Analysis

enGene (NASDAQ:ENGN) demonstrated significant operational progress in its fiscal third quarter of 2025, achieving two critical milestones that de-risk its development timeline. The company successfully completed its target enrollment of 100 patients for the pivotal LEGEND trial cohort for its lead therapy, detalimogene (EG-70), and secured a Regenerative Medicine Advanced Therapy (RMAT) designation from the FDA. This designation, combined with its previous Fast Track status, provides a more streamlined regulatory pathway toward a planned Biologic License Application (BLA) filing in the second half of 2026. However, this clinical and regulatory advancement was accompanied by a sharp increase in spending, with operating expenses rising 78% year-over-year to $29.9 million, consequently doubling the net loss to $29.0 million.
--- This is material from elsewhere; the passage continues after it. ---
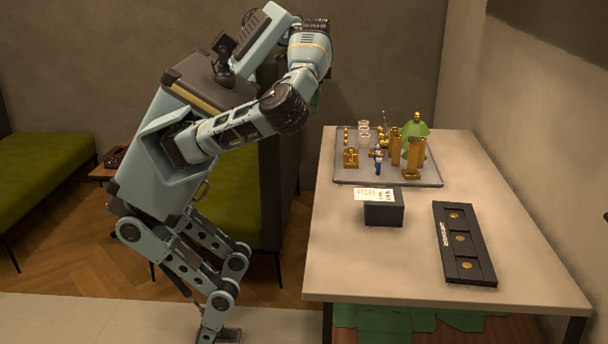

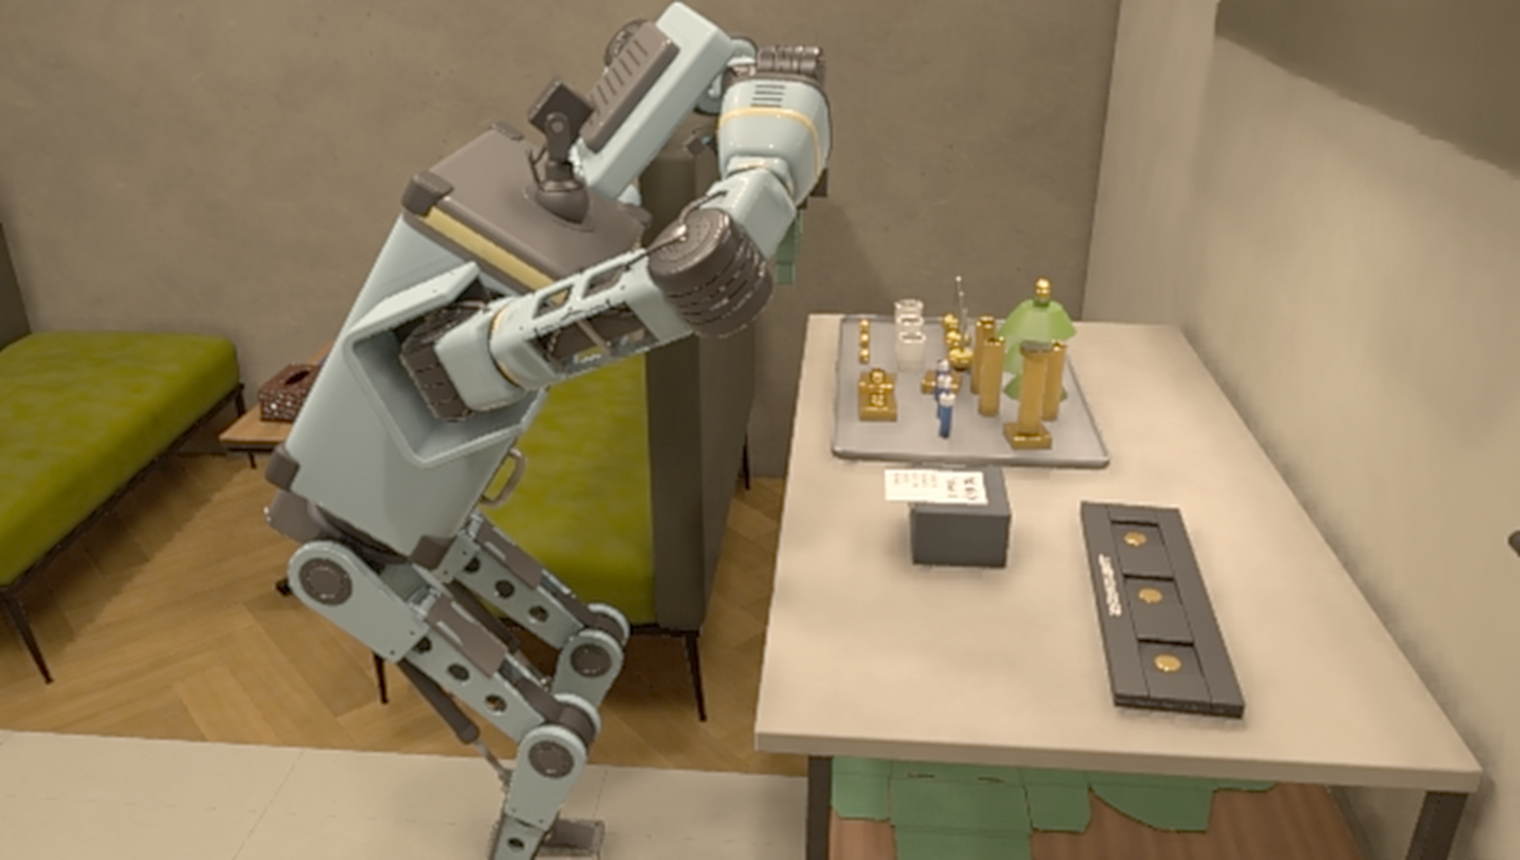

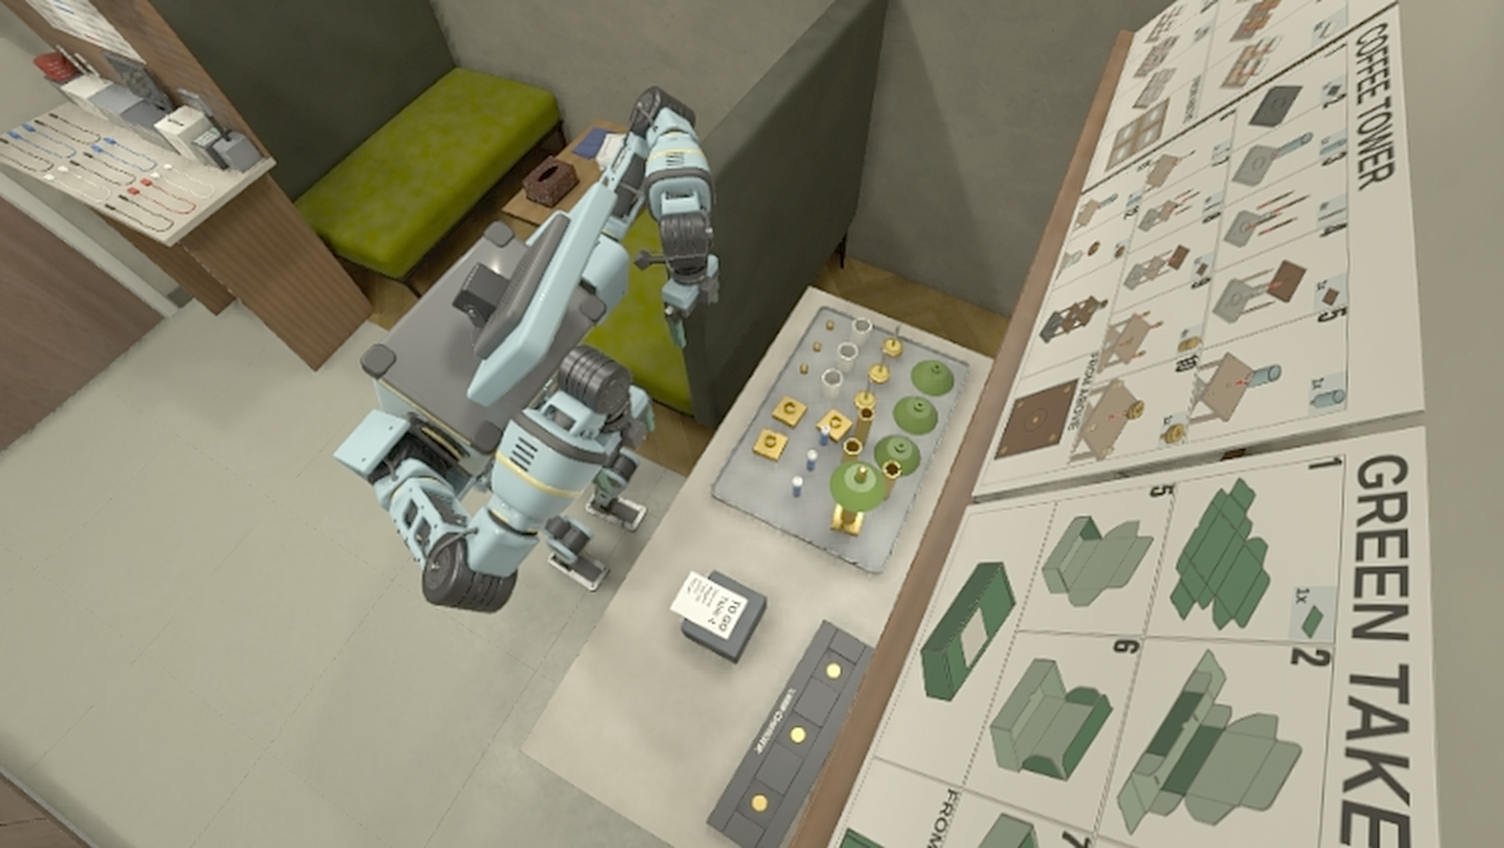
The expense growth was primarily driven by increased manufacturing, clinical trial costs, and personnel expansion in preparation for regulatory submissions and potential commercialization. Despite the burn rate, the company maintains a robust balance sheet with $224.9 million in cash and marketable securities, which management states is sufficient to fund operations into 2027, well past the next key catalyst: the pivotal data update expected in the fourth quarter of 2025. The quarter provided no new efficacy data, leaving the clinical outcome as the primary remaining uncertainty.